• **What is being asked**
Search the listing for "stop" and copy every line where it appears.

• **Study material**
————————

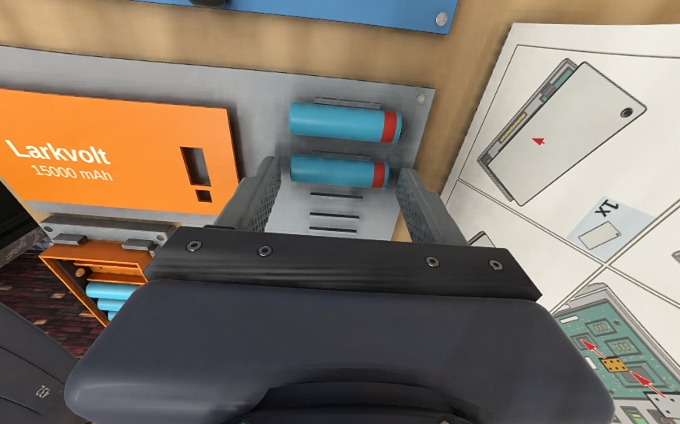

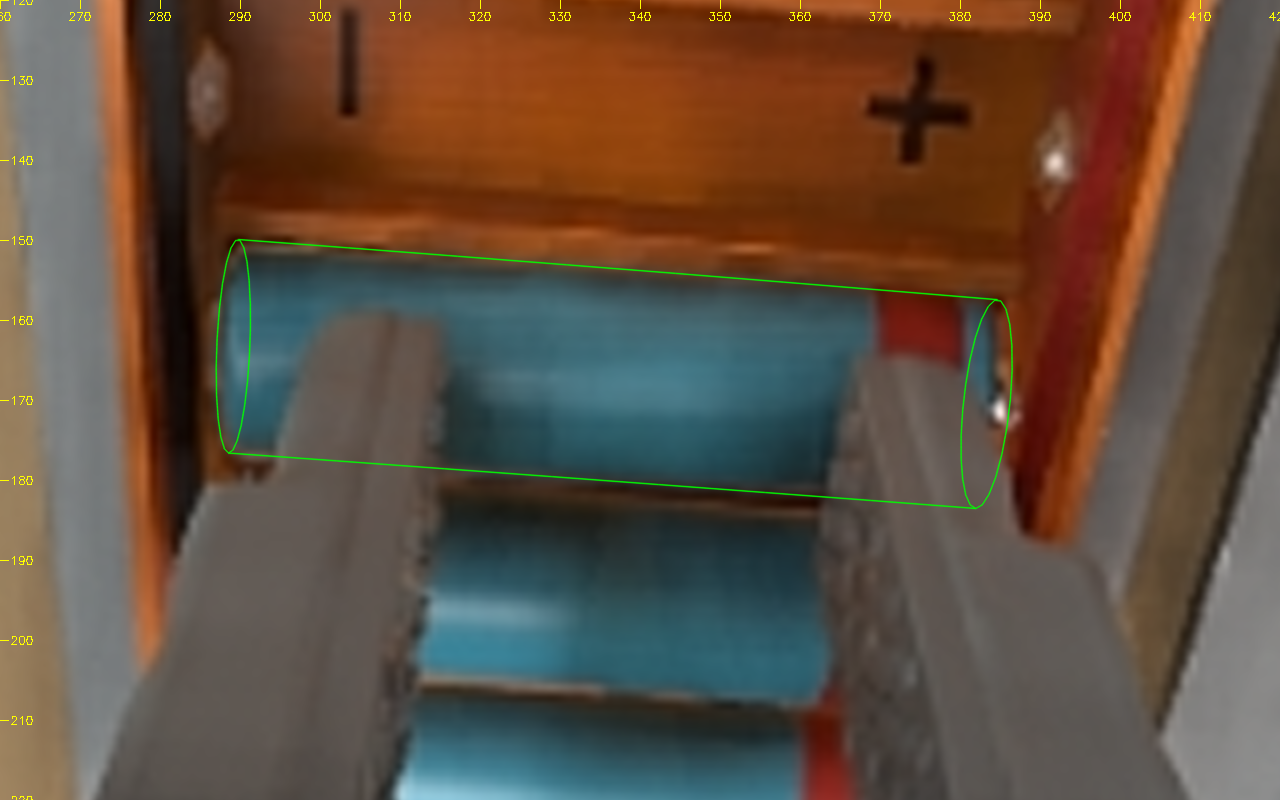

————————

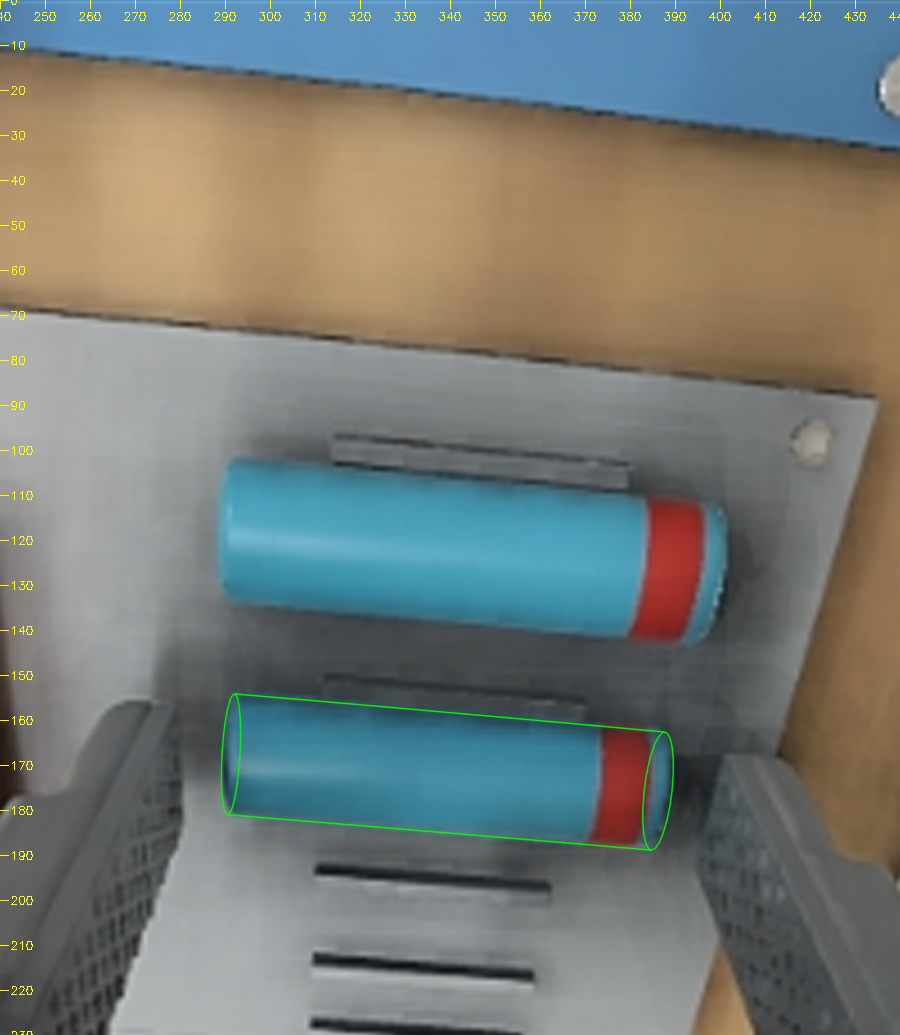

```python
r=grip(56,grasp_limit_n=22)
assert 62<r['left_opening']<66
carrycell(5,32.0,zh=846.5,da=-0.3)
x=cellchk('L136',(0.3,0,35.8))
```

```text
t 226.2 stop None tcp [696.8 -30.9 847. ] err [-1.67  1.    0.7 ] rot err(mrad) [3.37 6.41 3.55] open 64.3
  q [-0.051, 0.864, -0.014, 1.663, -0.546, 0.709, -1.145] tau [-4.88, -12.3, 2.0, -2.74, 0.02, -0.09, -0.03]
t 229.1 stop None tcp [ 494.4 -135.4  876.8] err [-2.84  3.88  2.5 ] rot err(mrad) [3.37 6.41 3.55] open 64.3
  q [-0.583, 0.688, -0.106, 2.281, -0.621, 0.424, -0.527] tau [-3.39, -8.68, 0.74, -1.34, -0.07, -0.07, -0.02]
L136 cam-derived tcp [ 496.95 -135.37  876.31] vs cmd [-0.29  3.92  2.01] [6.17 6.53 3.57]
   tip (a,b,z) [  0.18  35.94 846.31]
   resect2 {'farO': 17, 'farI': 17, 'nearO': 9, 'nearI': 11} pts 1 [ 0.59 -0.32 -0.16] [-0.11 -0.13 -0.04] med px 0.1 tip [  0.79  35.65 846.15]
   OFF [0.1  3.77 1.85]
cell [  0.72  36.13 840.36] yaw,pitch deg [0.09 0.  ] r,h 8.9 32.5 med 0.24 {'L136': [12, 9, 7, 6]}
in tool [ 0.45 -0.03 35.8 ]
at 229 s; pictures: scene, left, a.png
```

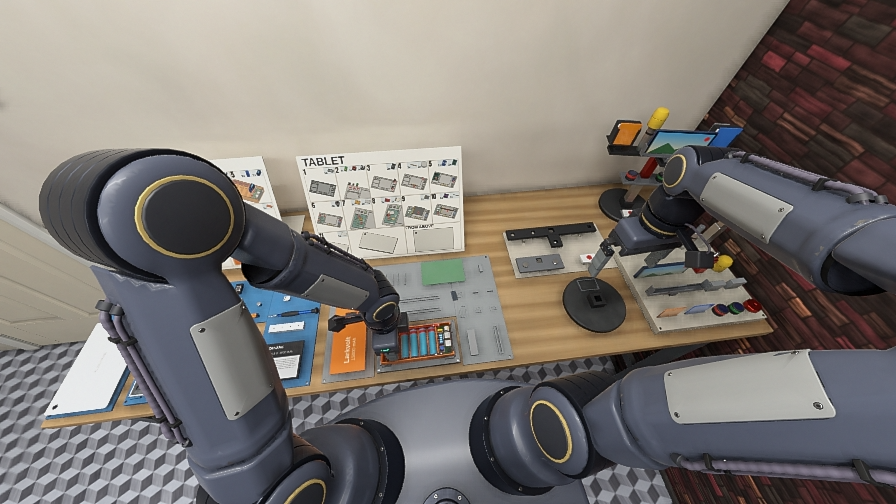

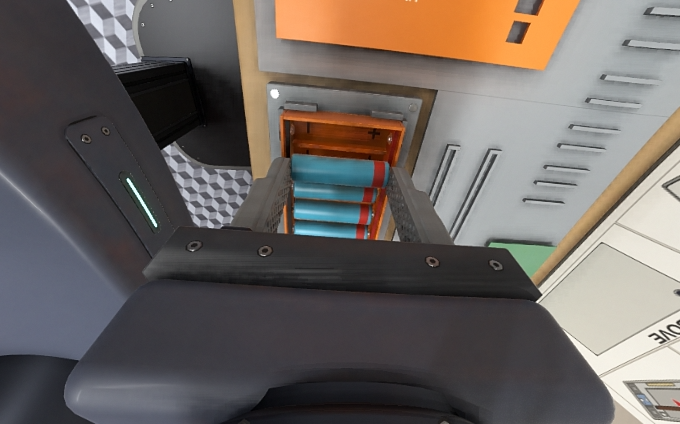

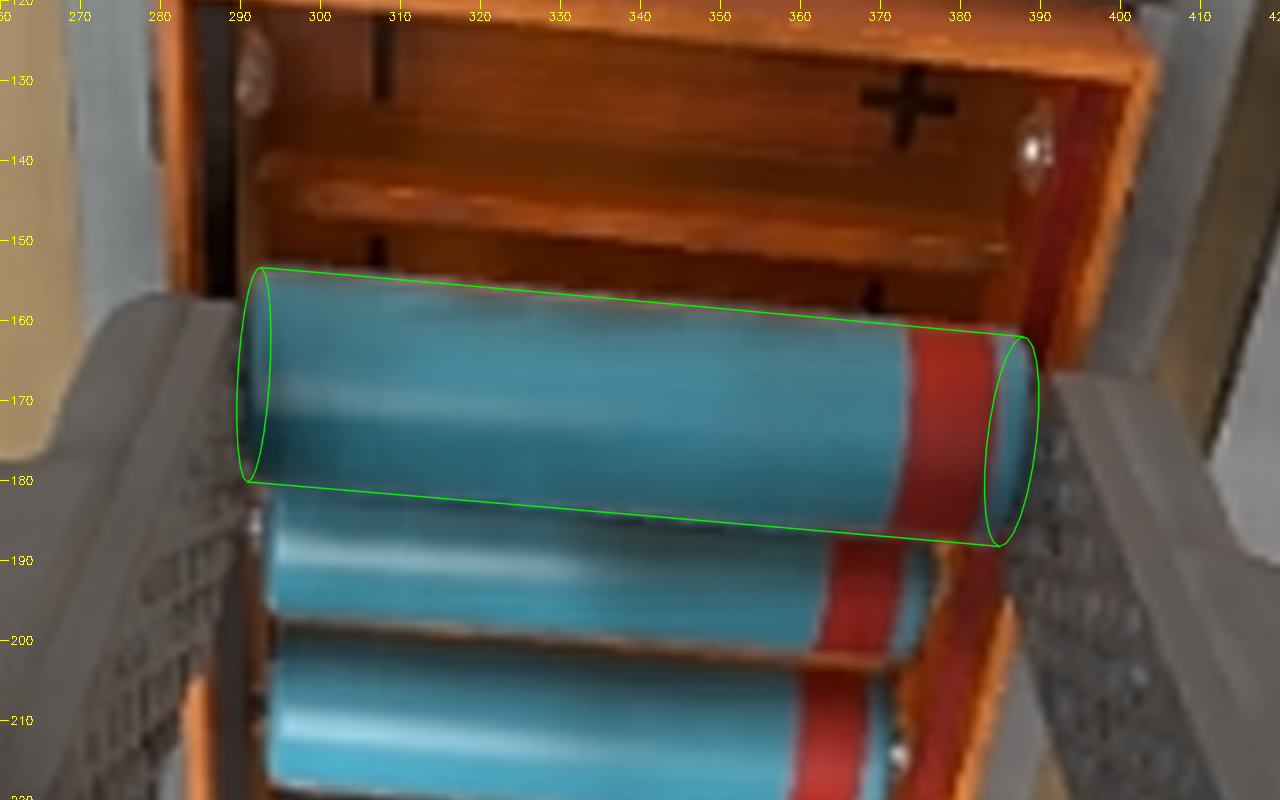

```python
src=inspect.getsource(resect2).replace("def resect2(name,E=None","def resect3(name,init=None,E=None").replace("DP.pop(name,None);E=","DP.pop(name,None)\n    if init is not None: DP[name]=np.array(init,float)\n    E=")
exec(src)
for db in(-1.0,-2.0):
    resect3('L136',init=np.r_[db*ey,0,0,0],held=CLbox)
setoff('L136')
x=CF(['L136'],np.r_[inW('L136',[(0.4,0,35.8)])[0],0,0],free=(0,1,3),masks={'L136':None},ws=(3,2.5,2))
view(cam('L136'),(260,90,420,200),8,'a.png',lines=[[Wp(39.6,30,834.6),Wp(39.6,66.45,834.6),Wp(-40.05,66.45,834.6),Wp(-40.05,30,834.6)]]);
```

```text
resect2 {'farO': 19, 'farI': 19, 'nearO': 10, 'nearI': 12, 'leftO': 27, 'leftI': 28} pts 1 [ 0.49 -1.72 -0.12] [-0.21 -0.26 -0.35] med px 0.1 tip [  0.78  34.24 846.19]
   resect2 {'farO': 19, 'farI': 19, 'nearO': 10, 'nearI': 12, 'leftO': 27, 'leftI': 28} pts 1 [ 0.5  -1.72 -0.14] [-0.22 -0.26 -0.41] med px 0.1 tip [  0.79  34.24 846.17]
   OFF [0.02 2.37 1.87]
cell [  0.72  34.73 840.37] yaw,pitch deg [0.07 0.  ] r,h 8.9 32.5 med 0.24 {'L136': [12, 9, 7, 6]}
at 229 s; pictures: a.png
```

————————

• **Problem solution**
t 226.2 stop None tcp [696.8 -30.9 847. ] err [-1.67  1.    0.7 ] rot err(mrad) [3.37 6.41 3.55] open 64.3
t 229.1 stop None tcp [ 494.4 -135.4  876.8] err [-2.84  3.88  2.5 ] rot err(mrad) [3.37 6.41 3.55] open 64.3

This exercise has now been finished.